Although proteomic analysis in GCs has previously been focused on surgical specimens, one study using matrix-assisted laser desorption/ionizations (MALDI) mass spectrometry on endoscopic biopsies identified a signature protein profile consisting of 73 signals that included alpha-defensins that distinguished cancer samples from normal tissue. In a validation set, this panel exhibited 93.8% sensitivity and 95.5% specificity. Furthermore, the investigators were also able to identify a protein signal that distinguished stage 1a GCs from more advanced lesions.
Novel splicing variants of ALDOC were identified by combined analysis with proteomics and transcriptome analysis. Specifically, the variant 4b was found to be highly expressed in most metastasis-related GC cell lines and poorly differentiated GC tumors with overexpression of ERB2/HER2/neu. A total of 151 differentially expressed proteins, including galectin-2 and other proteins linked to TNF and p53, were upregulated in lymph node metastasis–negative GCs, providing candidate markers related to progression of tumor malignancy.
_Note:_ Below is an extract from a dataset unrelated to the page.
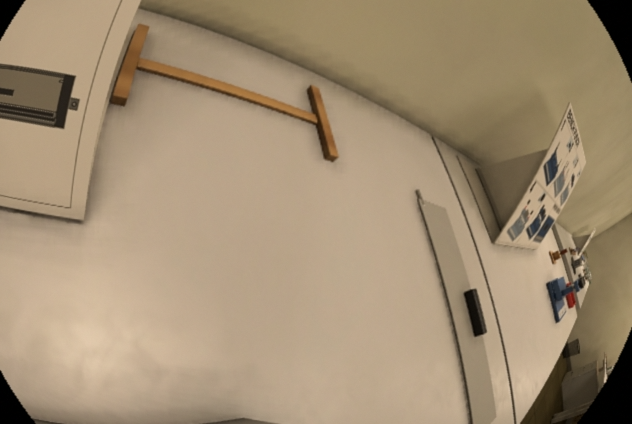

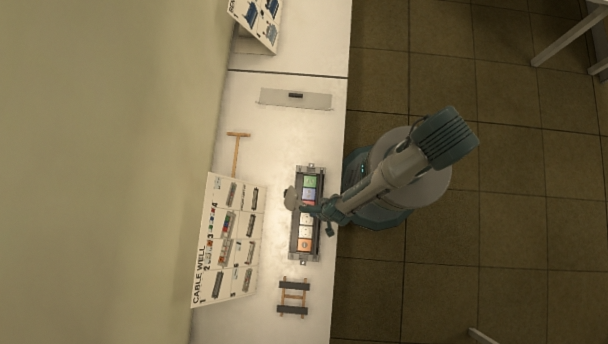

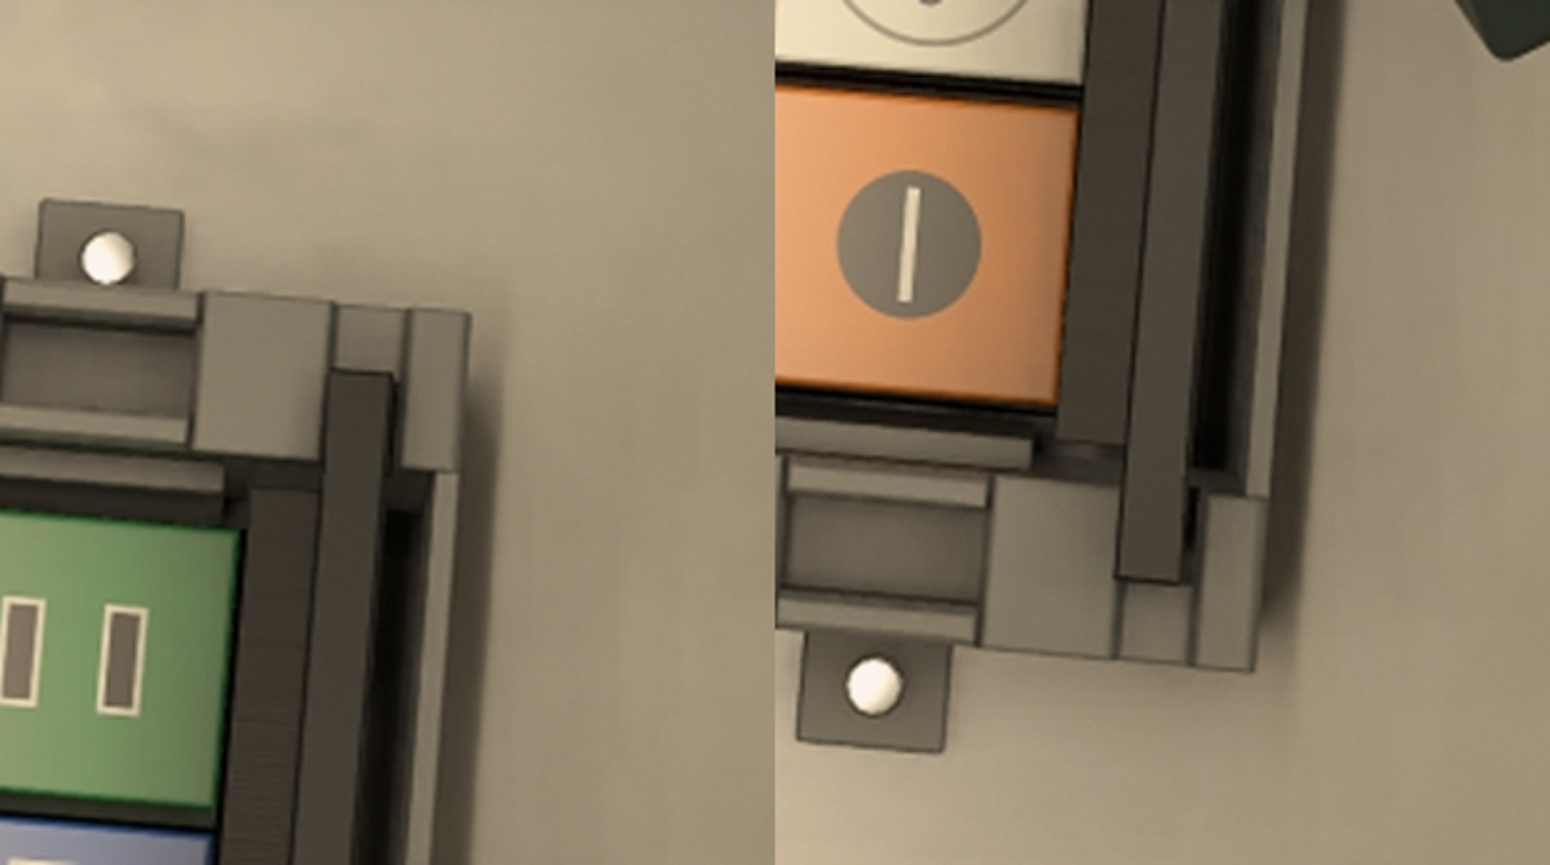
Twenty-two proteins involved in signal transduction controlling cancer cell proliferation/invasion/metastasis were found to be differentially expressed between the gastric tumor and the normal tissue, including Notch4, Akt, and B-catenin, which were upregulated, and cyclin E, p27, E-cadherin, HIF-3a, and NF-kB, which were downregulated. Furthermore, changes in HIF-3a and NF-kB were associated with more invasive/metastatic tumors.
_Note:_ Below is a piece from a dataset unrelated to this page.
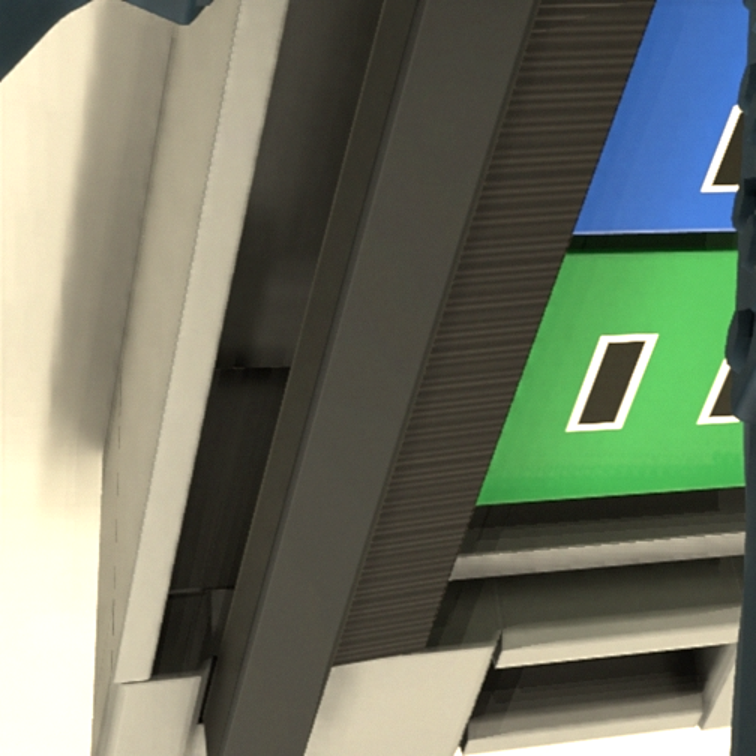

The most extensively studied biomarker of poor prognosis in GC is the HER2 protein. This relationship was first described in 1986 and validated by numerous subsequent studies; however, the association was equivocal until Allgayer and colleagues used directed antibodies against HER2 to demonstrate very high rates of membranous and cytoplasmic HER2 expression in a prospective series of 203 patients with GC. More recently, it has become evident that HER2 overexpression correlates more strongly with gastro-esophageal junction (GEJ) cancers than gastric tumors. The demonstration that HER2-negative GCs correlated with a median survival twice as long as those of HER2-positive cancers (12.9 months vs 6.6 months) highlights the fact that proteomic identification of biomarkers is critical to prognostication and directed future therapies.